The human nose contains millions of olfactory receptors that usually exceed 10 million. The link between the olfactory of the brain and receptors facilitates immediate recognition of the sense of smell. The connection is also interlinked to the limbic system responsible for the emotional response to unfavorable environmental conditions. For instance, a smell of a dangerous compound influences an immediate response to move quickly out of the danger zone and seek corrective actions where possible.
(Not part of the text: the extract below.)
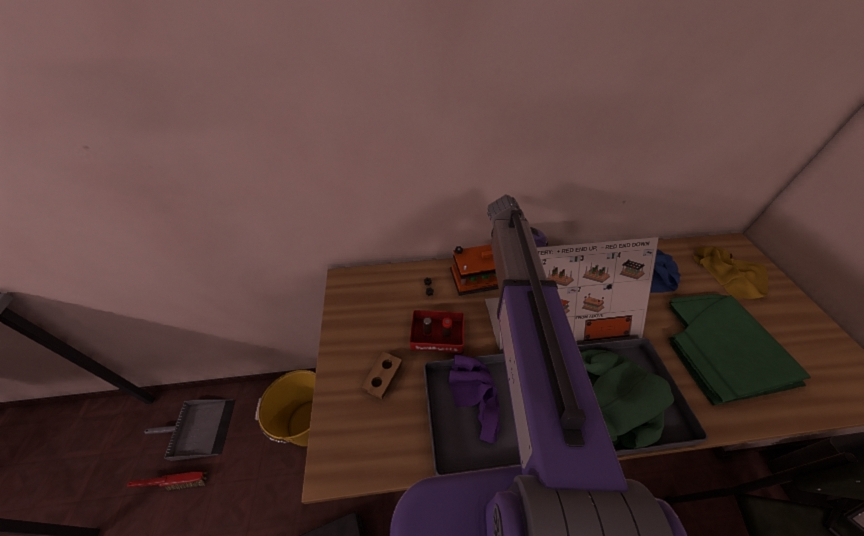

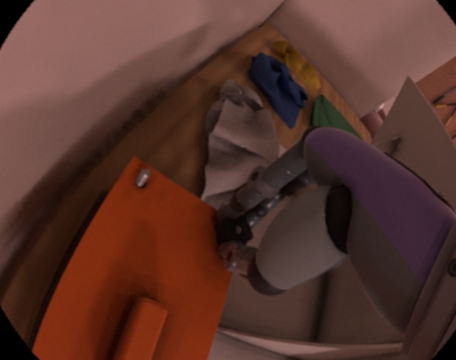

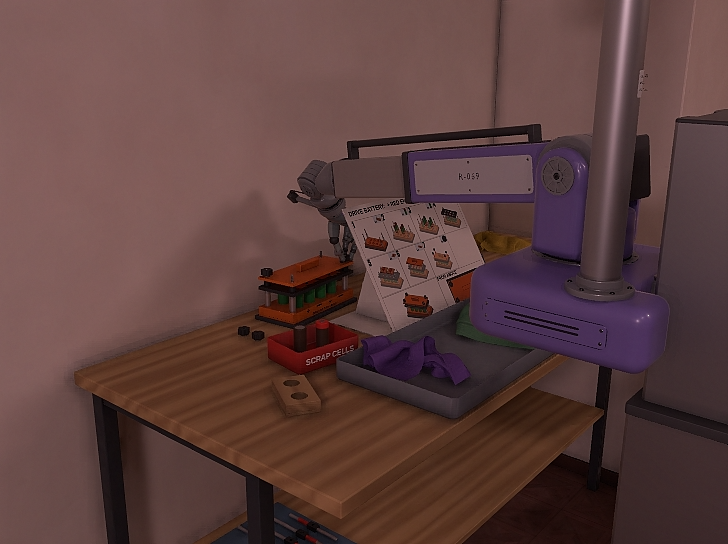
This explains that the message is sent to the brain, where it is interpreted and instructions are sent to the body to leave the dangerous place.

In the military, soldiers are taught how to identify different chemical smells and encouraged to respond appropriately. They are expected to act based on how they were taught to limit damages from the attack and help save lives. The reaction to unfavorable smells usually varies with individuals where the limbic systems influence a flight response. In some cases, the response may depend on the experiences or training on the best way to handle certain situations. The reaction is usually fast since survival is always prioritized. A fast reaction is possible because the sensor is directly connected to the brain, which interprets and sends immediate instructions to other parts of the body to respond to the perceived danger. The body coordinates responsible parts to take the necessary corrective actions to avoid dangerous situations. These systems support the making of appropriate decisions such as determining the quality of food and identifying dangerous substances.